Another way of looking at Lichtenstein's paper plates would be as an early example of art gentrifying typically artisan culture. In his essay 'Chester Gould versus Roy Lichtenstein', first published by the Los Angeles County Museum of Art in 1976, Tom Wolfe argues that the designer technicians of artisan culture - Chester Gould drew the original Dick Tracy comics - were more sophisticated and innovative, artistically, than the Pop artists who sourced from their work, and that Pop art was a form of dandyfied tourism in the workshops and shopping malls of the real world.

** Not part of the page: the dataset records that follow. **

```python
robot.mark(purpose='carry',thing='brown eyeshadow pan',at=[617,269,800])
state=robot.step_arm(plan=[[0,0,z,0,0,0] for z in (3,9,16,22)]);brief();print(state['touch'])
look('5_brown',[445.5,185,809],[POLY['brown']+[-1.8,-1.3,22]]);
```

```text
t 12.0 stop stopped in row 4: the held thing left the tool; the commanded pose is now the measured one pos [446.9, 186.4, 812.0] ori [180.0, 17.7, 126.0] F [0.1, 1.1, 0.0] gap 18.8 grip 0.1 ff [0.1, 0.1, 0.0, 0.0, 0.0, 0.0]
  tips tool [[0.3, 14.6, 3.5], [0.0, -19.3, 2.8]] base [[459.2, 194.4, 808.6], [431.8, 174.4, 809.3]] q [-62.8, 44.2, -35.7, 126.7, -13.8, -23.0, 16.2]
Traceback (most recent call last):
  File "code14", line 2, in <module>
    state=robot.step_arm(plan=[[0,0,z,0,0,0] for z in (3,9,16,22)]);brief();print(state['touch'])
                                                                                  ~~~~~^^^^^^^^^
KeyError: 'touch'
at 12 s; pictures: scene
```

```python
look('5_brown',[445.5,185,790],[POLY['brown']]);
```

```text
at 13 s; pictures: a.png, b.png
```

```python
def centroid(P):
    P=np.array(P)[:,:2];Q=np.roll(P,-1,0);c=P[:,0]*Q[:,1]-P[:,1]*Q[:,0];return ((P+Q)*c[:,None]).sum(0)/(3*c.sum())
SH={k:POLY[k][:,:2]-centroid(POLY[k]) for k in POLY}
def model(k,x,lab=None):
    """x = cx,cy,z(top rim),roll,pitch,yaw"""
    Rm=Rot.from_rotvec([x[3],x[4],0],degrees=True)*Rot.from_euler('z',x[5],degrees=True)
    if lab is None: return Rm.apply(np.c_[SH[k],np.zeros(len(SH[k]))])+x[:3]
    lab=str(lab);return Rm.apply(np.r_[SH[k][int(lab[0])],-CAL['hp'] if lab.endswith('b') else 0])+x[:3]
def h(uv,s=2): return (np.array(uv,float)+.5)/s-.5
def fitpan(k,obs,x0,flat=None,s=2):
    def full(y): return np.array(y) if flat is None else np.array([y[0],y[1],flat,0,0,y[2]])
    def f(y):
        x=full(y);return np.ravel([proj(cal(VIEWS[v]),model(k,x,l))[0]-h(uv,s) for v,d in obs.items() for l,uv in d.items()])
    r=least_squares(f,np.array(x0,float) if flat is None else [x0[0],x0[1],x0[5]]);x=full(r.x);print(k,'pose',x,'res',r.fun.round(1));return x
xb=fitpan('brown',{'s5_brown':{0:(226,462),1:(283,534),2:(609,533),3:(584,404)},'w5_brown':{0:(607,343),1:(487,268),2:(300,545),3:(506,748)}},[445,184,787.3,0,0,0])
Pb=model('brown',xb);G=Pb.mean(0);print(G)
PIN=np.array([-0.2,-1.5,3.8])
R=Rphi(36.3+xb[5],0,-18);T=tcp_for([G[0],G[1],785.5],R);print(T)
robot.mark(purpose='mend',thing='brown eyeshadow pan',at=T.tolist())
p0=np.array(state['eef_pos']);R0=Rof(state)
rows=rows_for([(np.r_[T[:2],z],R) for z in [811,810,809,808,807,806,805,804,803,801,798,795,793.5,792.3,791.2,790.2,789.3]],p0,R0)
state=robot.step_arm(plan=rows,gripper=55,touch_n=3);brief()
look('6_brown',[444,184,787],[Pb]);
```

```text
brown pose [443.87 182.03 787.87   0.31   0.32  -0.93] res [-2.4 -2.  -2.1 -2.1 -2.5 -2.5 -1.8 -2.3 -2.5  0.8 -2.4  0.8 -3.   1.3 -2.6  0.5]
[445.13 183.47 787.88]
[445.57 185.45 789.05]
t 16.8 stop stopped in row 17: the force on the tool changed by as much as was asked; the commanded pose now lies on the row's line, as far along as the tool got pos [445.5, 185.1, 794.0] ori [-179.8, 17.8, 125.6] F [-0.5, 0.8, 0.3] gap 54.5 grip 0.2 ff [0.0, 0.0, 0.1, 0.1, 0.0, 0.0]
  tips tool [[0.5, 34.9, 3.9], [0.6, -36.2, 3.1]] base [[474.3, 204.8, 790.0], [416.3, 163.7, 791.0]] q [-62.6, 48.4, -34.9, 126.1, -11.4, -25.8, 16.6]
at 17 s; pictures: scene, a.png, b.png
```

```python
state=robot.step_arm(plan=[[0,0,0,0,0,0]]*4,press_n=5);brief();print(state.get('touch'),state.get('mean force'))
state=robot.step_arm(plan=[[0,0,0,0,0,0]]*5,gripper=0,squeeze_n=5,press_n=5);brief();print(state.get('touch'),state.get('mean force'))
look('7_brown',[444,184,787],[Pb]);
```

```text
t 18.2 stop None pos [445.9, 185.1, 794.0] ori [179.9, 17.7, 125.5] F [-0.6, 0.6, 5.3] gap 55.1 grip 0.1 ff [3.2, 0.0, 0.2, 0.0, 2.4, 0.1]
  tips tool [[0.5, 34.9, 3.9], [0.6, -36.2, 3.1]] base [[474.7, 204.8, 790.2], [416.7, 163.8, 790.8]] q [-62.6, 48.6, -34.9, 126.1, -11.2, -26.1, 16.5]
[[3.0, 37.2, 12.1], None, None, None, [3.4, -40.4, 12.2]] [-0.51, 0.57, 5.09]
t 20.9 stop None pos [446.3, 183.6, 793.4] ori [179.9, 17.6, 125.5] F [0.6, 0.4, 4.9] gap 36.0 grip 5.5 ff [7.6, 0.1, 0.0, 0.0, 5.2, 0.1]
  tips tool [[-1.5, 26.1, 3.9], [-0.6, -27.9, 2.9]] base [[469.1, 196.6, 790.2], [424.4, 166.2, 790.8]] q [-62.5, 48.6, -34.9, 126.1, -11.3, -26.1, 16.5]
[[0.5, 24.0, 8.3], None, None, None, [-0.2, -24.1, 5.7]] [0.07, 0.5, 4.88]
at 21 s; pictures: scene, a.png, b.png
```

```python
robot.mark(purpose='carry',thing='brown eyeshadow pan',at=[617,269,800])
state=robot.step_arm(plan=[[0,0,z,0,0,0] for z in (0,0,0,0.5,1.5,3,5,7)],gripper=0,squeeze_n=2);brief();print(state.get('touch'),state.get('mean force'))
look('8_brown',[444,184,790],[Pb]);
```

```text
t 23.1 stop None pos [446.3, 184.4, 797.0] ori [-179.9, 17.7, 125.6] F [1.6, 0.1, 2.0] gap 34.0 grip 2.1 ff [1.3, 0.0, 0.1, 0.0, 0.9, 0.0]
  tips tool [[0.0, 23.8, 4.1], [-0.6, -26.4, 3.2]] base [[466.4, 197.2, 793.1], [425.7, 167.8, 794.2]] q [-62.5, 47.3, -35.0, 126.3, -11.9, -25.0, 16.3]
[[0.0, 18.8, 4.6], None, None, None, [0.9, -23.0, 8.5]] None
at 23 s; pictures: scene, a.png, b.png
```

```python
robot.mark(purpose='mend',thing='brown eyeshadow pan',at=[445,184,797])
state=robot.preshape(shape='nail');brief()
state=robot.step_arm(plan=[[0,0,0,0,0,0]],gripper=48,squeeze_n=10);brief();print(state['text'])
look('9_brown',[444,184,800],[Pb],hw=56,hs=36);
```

While this is Wolfe being typically contrary, we might see a reversed version of his pronouncement both in the goods on sale in a contemporary gallery shop, and in the contemporary relationship between art, ephemera and popular culture. Are the Fluxus kitchen aprons and the Gilbert & George sticky tape examples of artists' ephemera having their traditionally low-fi, quirky, intimate status returned to the elevated world of bourgeois lifestyle shopping?
Perhaps the originating politics that gave rise to the phenomenon, confounding value and foregrounding democracy, are now being replaced by the same economic formula of commodification that leads haute couture designers to license ranges of perfumes, so that for a hundredth of the price of a designer jacket you can purchase the designer's aura as a scent.
Ultimately, it would seem we are living through a transitional stage in the life of ephemera. In an age defined by marketing people as one of 'mass individualism' it becomes harder for either artists or musicians to achieve the impact of, say, Dan Graham's Homes for America magazine project (December 1966-January 1967), the 'some product' plastic bag wrapped around the first Buzzcocks LP (1977) or the sticker screaming 'Baby I'm Bored' that was inserted into every copy of Jon Savage and Jon Wozencroft's one-off magazine Vagabond (1992). (One of the latter found its way on to the guitar of Nicky from the Manic Street Preachers when the band played on Top Of The Pops.) To that extent the relationship between the ephemera of the margins and the rhetoric of the mainstream has never been less resolved, and more open to ambiguity.